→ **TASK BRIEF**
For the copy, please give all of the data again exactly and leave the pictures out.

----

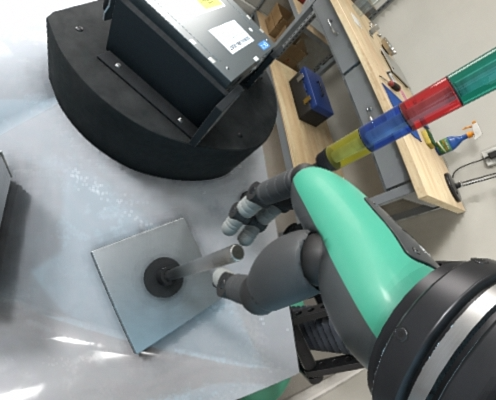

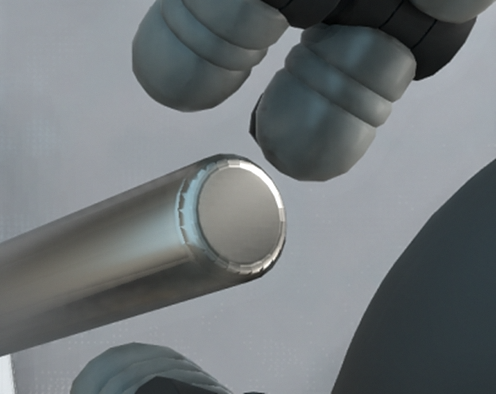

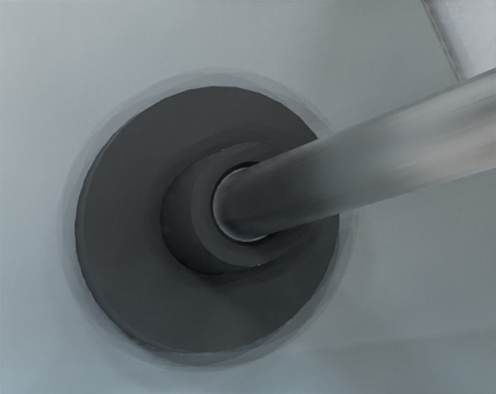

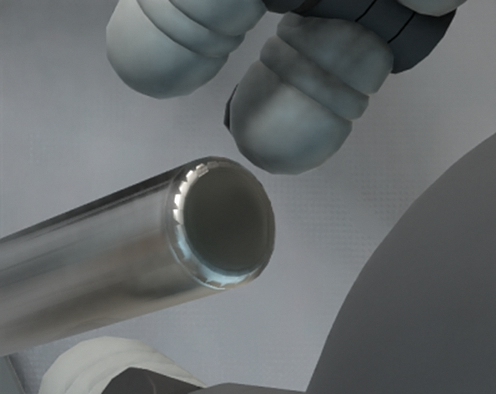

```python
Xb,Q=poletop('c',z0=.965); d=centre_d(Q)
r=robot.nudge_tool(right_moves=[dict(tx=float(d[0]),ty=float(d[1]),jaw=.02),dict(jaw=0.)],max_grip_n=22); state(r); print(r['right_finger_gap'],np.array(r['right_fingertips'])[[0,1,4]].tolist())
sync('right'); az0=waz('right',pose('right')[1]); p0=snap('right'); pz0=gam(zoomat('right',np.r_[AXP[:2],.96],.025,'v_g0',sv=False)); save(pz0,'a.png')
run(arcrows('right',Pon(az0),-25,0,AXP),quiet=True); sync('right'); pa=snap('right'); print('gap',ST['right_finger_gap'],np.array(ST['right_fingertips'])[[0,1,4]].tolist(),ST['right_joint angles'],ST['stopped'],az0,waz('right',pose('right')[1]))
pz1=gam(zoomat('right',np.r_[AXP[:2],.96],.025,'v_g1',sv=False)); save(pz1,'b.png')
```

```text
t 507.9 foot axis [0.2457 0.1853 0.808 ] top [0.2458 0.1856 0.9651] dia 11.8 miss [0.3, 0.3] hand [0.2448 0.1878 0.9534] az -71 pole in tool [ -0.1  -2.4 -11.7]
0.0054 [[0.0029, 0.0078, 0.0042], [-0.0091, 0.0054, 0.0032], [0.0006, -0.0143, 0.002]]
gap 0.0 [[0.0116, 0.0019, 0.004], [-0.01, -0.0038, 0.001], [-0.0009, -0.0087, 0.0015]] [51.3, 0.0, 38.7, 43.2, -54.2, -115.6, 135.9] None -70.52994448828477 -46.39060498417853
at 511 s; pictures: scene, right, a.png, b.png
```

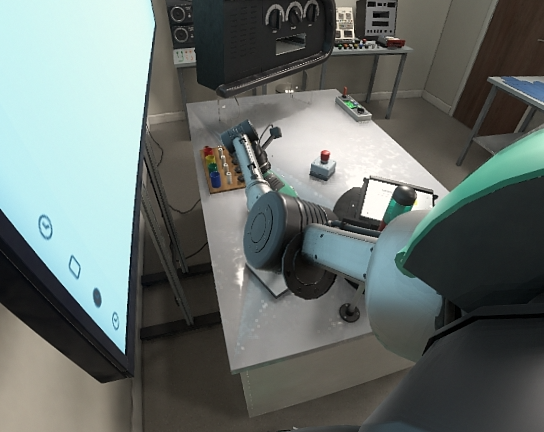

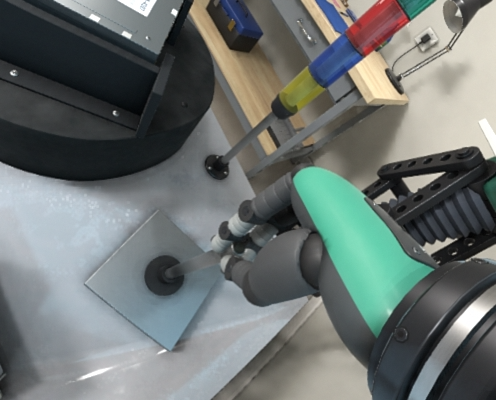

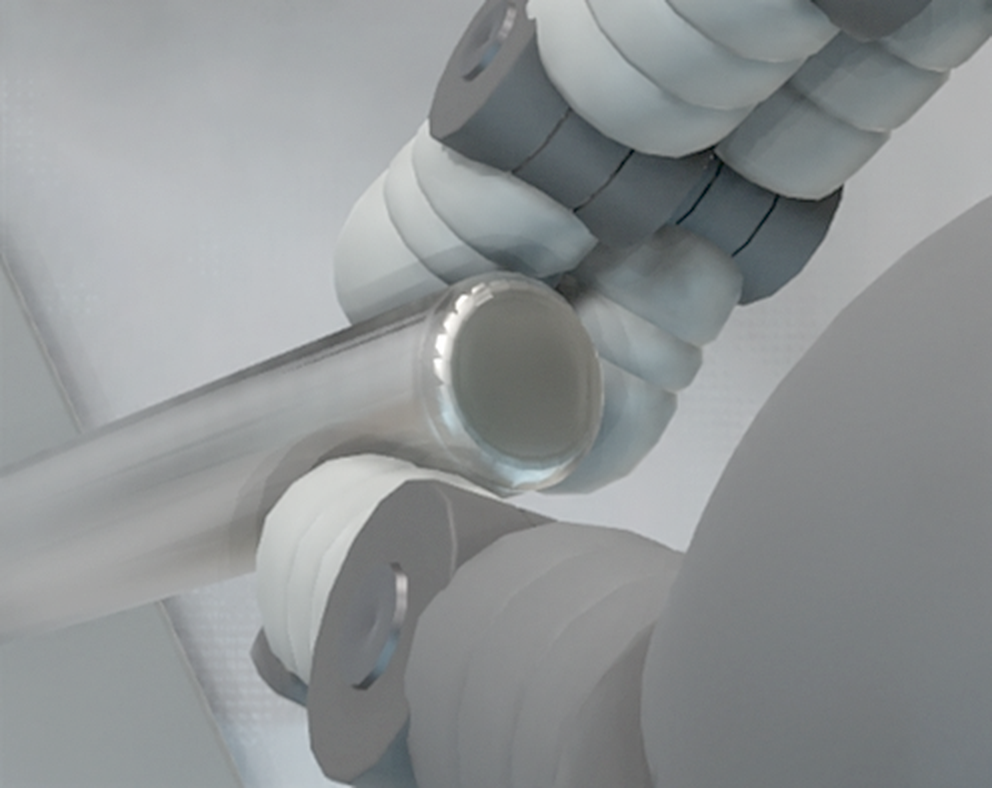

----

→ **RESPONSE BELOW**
```python
Xb,Q=poletop('c',z0=.965); d=centre_d(Q)
r=robot.nudge_tool(right_moves=[dict(tx=float(d[0]),ty=float(d[1]),jaw=.02),dict(jaw=0.)],max_grip_n=22); state(r); print(r['right_finger_gap'],np.array(r['right_fingertips'])[[0,1,4]].tolist())
sync('right'); az0=waz('right',pose('right')[1]); p0=snap('right'); pz0=gam(zoomat('right',np.r_[AXP[:2],.96],.025,'v_g0',sv=False)); save(pz0,'a.png')
run(arcrows('right',Pon(az0),-25,0,AXP),quiet=True); sync('right'); pa=snap('right'); print('gap',ST['right_finger_gap'],np.array(ST['right_fingertips'])[[0,1,4]].tolist(),ST['right_joint angles'],ST['stopped'],az0,waz('right',pose('right')[1]))
pz1=gam(zoomat('right',np.r_[AXP[:2],.96],.025,'v_g1',sv=False)); save(pz1,'b.png')
```

```text
t 507.9 foot axis [0.2457 0.1853 0.808 ] top [0.2458 0.1856 0.9651] dia 11.8 miss [0.3, 0.3] hand [0.2448 0.1878 0.9534] az -71 pole in tool [ -0.1  -2.4 -11.7]
0.0054 [[0.0029, 0.0078, 0.0042], [-0.0091, 0.0054, 0.0032], [0.0006, -0.0143, 0.002]]
gap 0.0 [[0.0116, 0.0019, 0.004], [-0.01, -0.0038, 0.001], [-0.0009, -0.0087, 0.0015]] [51.3, 0.0, 38.7, 43.2, -54.2, -115.6, 135.9] None -70.52994448828477 -46.39060498417853
at 511 s; pictures: scene, right, a.png, b.png
```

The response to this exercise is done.